1920年1月18日,毛泽东与湖南辅仁学社在京成员,集会商讨驱逐湖南军阀张敬尧的斗争,探求救国道路,会后在慈悲庵山门外大槐树前合影留念。据了解,上世纪七十年代末,山门外大槐树枯萎而死,为保留这一重要历史旧迹,公园移植了一棵与原古槐形状近似的老槐于此。如今,数十年来,慈悲庵山门外的古槐仍焕发着勃勃生机。
▍毛泽东(左四)在陶然亭慈悲庵的合影
1920年8月16日,天津“觉悟社”、北京“少年中国学会”等进步团体,在慈悲庵讨论“五四”以后革命斗争的方向以及各团体联合斗争的问题。早在1918年时,在王光祈、李大钊的介绍下,毛泽东便加入了“少年中国学会”,尽管召开此次会议时,毛泽东已离开北京,但通过多方渠道,他仍然能吸收到新的营养。

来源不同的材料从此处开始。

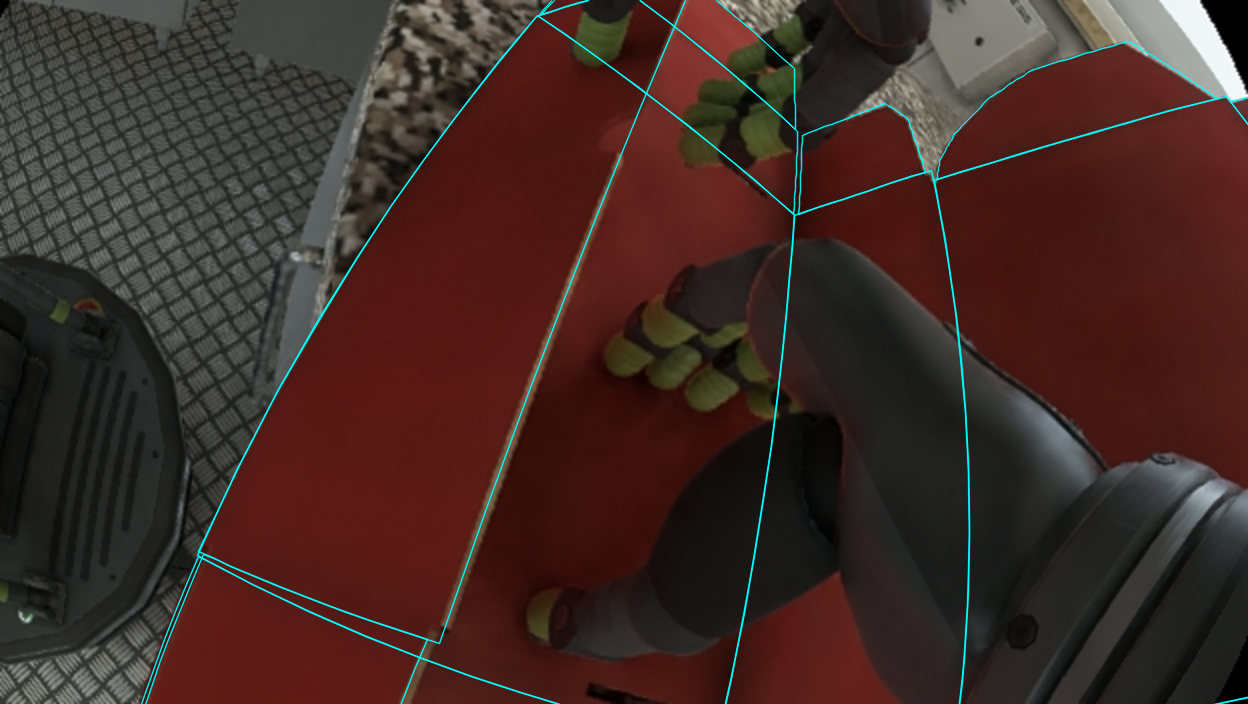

毛泽东第二次来京之后,与李大钊、邓中夏等人建立了更为密切的联系,毛泽东还特地去拜访了李大钊,向他汇报了湖南青年运动的情况。李大钊为进一步引导毛泽东走上马克思主义道路,特意向他推荐了一批有关共产主义和俄国十月革命的中文书籍,其中有马克思、恩格斯的《共产党宣言》节译本和柯卡普写的《社会主义史》等。
受李大钊的影响,毛泽东对布尔什维克主义有了越来越浓厚的兴趣,他留心搜寻和阅读当时能够找到的为数不多的中文版马克思主义书籍。那时,和毛泽东交往密切的邓中夏、何孟雄、罗章龙等在“亢慕义斋”油印了刘仁静翻译的《共产党宣言》。毛泽东于1920年2月间给在湖南的陶毅的信中说:“即我,历来很懵懂,很不成材,也狠(很)少研究。这一次出游,观察多方面情形,会晤得一些人,思索得一些事,觉得这几种问题,很有研究的价值。”李大钊推荐的这些书,对毛泽东世界观的转变产生了极为深刻的影响,促使他树立起了马克思主义的信仰。

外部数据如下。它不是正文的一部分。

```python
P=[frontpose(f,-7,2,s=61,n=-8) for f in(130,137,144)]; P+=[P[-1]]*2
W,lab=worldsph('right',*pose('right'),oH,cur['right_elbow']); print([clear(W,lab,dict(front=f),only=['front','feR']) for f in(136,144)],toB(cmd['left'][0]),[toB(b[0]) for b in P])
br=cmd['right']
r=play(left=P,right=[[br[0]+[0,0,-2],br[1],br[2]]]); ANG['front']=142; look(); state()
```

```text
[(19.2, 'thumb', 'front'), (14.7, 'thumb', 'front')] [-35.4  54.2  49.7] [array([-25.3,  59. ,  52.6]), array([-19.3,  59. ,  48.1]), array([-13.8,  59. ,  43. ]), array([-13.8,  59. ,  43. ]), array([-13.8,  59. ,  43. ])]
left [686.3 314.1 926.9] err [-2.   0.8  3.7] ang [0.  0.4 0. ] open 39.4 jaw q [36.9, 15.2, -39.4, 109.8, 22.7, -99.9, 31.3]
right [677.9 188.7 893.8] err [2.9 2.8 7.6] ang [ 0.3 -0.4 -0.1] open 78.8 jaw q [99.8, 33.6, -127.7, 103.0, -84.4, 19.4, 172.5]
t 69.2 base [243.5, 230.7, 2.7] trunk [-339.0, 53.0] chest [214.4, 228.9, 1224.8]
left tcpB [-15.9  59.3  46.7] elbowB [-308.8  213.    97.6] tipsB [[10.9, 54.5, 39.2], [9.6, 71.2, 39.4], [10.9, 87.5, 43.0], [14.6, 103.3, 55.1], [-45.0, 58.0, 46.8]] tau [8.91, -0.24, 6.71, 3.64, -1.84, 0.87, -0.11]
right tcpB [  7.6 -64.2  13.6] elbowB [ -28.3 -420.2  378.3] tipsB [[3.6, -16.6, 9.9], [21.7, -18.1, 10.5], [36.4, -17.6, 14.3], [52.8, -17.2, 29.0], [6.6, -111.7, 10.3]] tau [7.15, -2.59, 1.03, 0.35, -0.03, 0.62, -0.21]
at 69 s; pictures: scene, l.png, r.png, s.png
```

1920年5月5日,毛泽东抵达申城。这次他在上海逗留两个月,其间除了想方设法为赴法勤工俭学的湖南青年筹集旅费外,还多次前往陈独秀寓所(今南昌路100弄2号,即《新青年》编辑部)拜会请教,陈独秀同毛泽东谈了很多马克思主义的内容,并以一个共产主义者炽热的革命情怀感染了毛泽东。

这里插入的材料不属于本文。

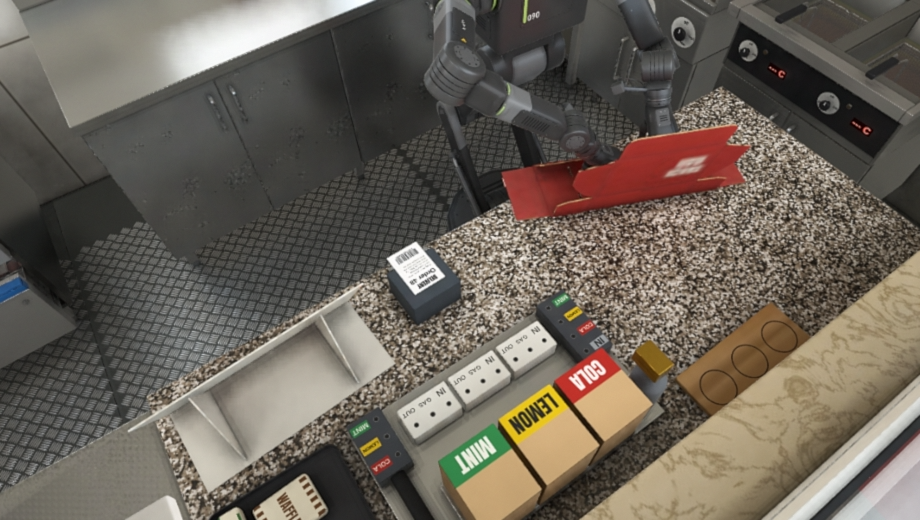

十多年后,他同国际友人斯诺谈话时还提到了此次谈话对他一生的深刻影响:“陈氏的坚决信仰深刻印在我的脑海里,成为我一生转变的原因。”“到1920年夏,在理论上,而且在某种程度的行动上,我已成为一个马克思主义者,而且从此我也认为自己是一个马克思主义者了。”